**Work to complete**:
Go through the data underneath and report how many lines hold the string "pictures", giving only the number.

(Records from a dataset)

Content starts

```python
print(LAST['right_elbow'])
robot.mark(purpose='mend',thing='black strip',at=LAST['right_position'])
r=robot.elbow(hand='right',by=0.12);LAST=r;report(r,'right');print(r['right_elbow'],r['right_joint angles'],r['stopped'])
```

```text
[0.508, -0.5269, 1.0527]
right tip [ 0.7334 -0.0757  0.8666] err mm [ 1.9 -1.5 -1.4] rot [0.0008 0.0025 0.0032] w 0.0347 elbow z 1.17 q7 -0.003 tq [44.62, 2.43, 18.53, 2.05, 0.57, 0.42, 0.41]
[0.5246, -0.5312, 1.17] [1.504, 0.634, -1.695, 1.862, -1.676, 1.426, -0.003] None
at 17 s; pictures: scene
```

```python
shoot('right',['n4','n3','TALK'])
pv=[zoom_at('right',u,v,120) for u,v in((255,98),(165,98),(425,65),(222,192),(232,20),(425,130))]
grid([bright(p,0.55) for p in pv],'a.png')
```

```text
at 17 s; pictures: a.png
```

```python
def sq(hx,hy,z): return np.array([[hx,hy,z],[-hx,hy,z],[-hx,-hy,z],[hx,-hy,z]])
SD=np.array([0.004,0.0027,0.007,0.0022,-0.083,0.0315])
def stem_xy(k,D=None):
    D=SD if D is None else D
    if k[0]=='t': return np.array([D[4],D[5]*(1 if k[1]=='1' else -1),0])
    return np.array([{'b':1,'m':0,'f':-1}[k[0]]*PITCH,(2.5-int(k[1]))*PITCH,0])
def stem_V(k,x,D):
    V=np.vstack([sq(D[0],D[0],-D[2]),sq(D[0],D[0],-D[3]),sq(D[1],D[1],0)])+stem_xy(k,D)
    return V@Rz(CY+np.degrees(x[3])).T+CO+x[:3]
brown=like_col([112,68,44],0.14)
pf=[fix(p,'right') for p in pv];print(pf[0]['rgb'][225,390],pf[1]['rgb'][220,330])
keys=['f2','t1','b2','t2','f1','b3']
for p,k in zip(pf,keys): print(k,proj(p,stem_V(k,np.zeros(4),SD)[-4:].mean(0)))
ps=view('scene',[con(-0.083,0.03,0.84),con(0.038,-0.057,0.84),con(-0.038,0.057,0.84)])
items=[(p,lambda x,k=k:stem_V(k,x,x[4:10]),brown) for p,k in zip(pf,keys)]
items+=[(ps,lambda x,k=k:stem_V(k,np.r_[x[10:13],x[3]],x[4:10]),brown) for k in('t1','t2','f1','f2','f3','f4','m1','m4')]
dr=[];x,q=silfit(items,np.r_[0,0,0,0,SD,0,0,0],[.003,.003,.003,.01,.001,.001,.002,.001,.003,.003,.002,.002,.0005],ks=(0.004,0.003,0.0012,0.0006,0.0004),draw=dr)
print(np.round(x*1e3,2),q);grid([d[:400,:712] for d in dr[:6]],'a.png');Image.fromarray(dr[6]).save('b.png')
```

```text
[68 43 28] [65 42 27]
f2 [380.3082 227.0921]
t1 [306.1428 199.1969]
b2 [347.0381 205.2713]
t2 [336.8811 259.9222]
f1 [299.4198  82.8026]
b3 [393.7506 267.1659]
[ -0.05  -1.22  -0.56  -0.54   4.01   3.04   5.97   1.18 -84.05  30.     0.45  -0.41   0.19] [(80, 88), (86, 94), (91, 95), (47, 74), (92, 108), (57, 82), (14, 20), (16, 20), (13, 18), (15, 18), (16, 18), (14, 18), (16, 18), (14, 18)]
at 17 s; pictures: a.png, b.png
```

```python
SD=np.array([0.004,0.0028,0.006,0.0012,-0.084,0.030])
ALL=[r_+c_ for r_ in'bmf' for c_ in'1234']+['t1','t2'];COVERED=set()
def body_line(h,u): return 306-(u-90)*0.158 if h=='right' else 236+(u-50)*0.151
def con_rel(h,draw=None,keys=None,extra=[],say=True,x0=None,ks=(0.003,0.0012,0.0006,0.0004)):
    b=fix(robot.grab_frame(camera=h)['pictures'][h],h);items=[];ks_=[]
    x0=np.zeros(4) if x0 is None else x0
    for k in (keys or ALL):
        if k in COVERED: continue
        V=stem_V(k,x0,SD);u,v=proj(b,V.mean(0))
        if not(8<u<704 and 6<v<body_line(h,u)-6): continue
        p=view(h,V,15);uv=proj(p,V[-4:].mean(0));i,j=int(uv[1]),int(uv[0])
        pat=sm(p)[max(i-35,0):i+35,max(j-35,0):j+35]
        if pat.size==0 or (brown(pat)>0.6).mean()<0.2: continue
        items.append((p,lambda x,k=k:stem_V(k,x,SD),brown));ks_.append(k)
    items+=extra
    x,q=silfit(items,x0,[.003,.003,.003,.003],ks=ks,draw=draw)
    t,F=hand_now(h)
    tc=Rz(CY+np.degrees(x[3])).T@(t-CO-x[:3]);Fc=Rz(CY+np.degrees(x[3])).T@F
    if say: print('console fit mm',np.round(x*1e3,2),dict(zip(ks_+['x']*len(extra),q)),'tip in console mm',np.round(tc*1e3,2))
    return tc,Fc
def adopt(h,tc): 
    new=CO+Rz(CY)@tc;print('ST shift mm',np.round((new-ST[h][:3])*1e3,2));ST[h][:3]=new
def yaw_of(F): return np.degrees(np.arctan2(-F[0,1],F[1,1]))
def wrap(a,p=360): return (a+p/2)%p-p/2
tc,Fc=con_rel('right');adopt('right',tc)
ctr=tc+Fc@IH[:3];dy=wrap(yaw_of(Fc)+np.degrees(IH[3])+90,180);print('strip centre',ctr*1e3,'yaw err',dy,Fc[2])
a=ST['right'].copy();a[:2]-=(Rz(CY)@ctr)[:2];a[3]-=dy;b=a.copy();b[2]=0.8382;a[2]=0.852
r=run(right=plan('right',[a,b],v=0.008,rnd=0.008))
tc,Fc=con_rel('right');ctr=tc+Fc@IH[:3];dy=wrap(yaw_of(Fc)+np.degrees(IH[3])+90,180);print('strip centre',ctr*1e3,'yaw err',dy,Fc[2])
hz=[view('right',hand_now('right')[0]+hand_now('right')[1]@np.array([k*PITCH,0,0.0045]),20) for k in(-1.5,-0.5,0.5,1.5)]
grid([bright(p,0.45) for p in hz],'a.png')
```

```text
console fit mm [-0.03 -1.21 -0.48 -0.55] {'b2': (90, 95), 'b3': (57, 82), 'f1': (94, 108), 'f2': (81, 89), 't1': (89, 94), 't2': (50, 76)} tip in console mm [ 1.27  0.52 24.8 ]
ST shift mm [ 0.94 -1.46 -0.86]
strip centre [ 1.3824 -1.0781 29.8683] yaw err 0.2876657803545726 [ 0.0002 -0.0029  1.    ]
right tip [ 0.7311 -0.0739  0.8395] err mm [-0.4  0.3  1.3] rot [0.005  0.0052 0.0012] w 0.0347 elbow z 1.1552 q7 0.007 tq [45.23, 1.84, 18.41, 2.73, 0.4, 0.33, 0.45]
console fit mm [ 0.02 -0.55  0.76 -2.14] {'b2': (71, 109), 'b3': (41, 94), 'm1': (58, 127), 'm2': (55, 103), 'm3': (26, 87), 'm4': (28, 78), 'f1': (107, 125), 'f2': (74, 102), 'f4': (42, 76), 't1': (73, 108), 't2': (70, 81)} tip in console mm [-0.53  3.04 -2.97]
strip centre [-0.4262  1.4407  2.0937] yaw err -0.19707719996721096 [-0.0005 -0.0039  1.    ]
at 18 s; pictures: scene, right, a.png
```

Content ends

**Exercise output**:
5